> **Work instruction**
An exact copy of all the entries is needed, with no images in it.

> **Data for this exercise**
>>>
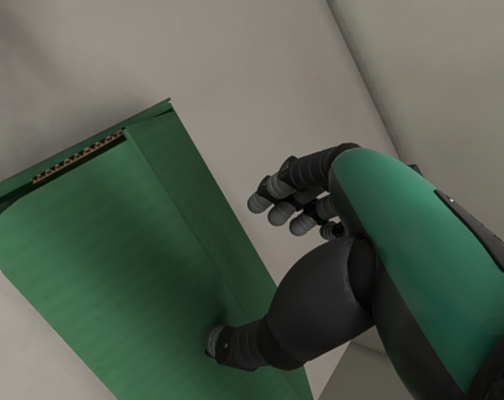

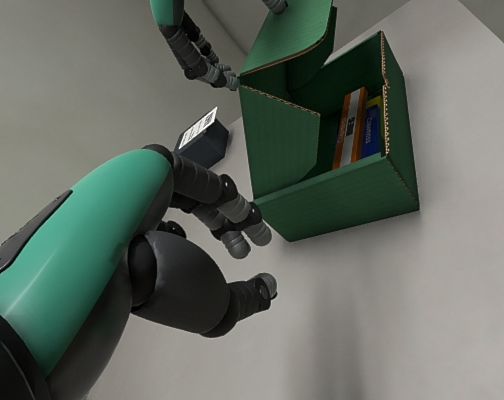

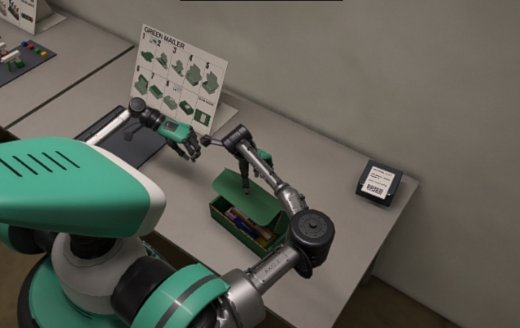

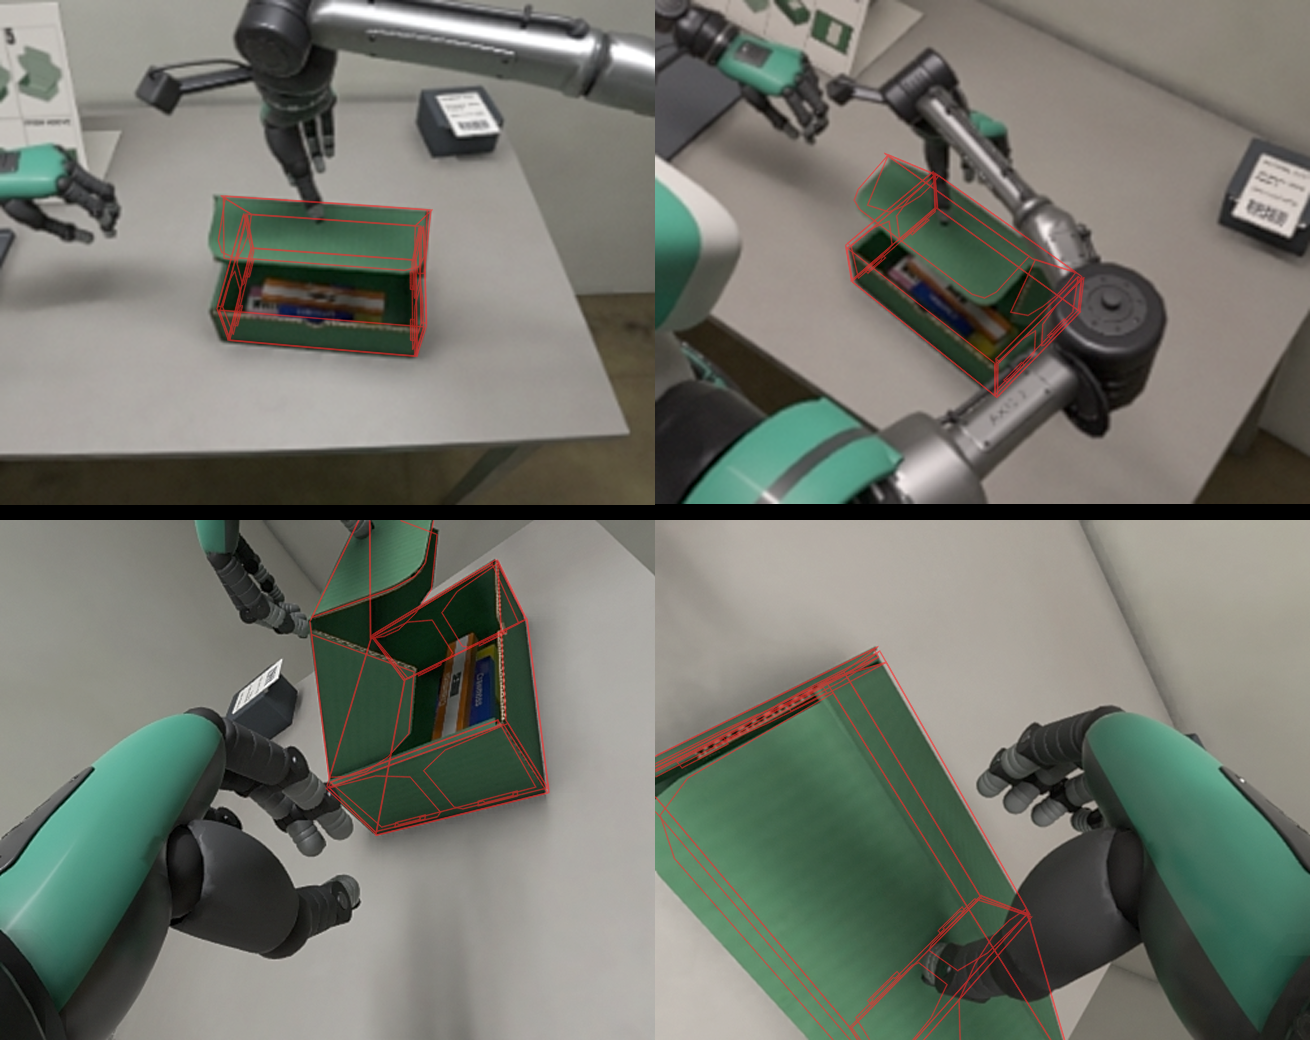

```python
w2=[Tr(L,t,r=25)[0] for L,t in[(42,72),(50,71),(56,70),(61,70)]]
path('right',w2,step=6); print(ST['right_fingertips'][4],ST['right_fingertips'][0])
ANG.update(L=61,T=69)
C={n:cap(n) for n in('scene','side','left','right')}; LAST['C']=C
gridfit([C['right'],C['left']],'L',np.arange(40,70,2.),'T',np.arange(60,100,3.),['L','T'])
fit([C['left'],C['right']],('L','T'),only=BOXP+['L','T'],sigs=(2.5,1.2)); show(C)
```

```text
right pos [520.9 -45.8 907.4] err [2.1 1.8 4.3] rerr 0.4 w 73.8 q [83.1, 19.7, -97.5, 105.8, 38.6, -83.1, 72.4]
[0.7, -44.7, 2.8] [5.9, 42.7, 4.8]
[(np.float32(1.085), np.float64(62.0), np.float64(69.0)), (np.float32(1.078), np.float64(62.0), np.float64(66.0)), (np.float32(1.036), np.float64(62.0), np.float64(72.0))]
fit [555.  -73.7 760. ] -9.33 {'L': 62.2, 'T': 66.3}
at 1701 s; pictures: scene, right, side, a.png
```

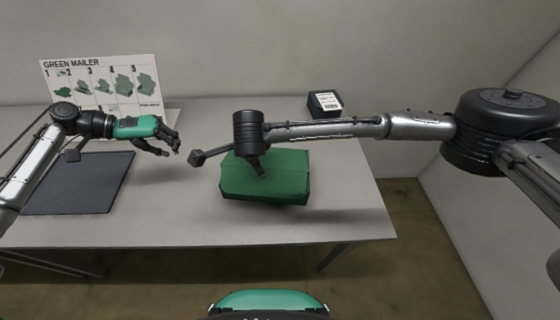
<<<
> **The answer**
```python
w2=[Tr(L,t,r=25)[0] for L,t in[(42,72),(50,71),(56,70),(61,70)]]
path('right',w2,step=6); print(ST['right_fingertips'][4],ST['right_fingertips'][0])
ANG.update(L=61,T=69)
C={n:cap(n) for n in('scene','side','left','right')}; LAST['C']=C
gridfit([C['right'],C['left']],'L',np.arange(40,70,2.),'T',np.arange(60,100,3.),['L','T'])
fit([C['left'],C['right']],('L','T'),only=BOXP+['L','T'],sigs=(2.5,1.2)); show(C)
```

```text
right pos [520.9 -45.8 907.4] err [2.1 1.8 4.3] rerr 0.4 w 73.8 q [83.1, 19.7, -97.5, 105.8, 38.6, -83.1, 72.4]
[0.7, -44.7, 2.8] [5.9, 42.7, 4.8]
[(np.float32(1.085), np.float64(62.0), np.float64(69.0)), (np.float32(1.078), np.float64(62.0), np.float64(66.0)), (np.float32(1.036), np.float64(62.0), np.float64(72.0))]
fit [555.  -73.7 760. ] -9.33 {'L': 62.2, 'T': 66.3}
at 1701 s; pictures: scene, right, side, a.png
```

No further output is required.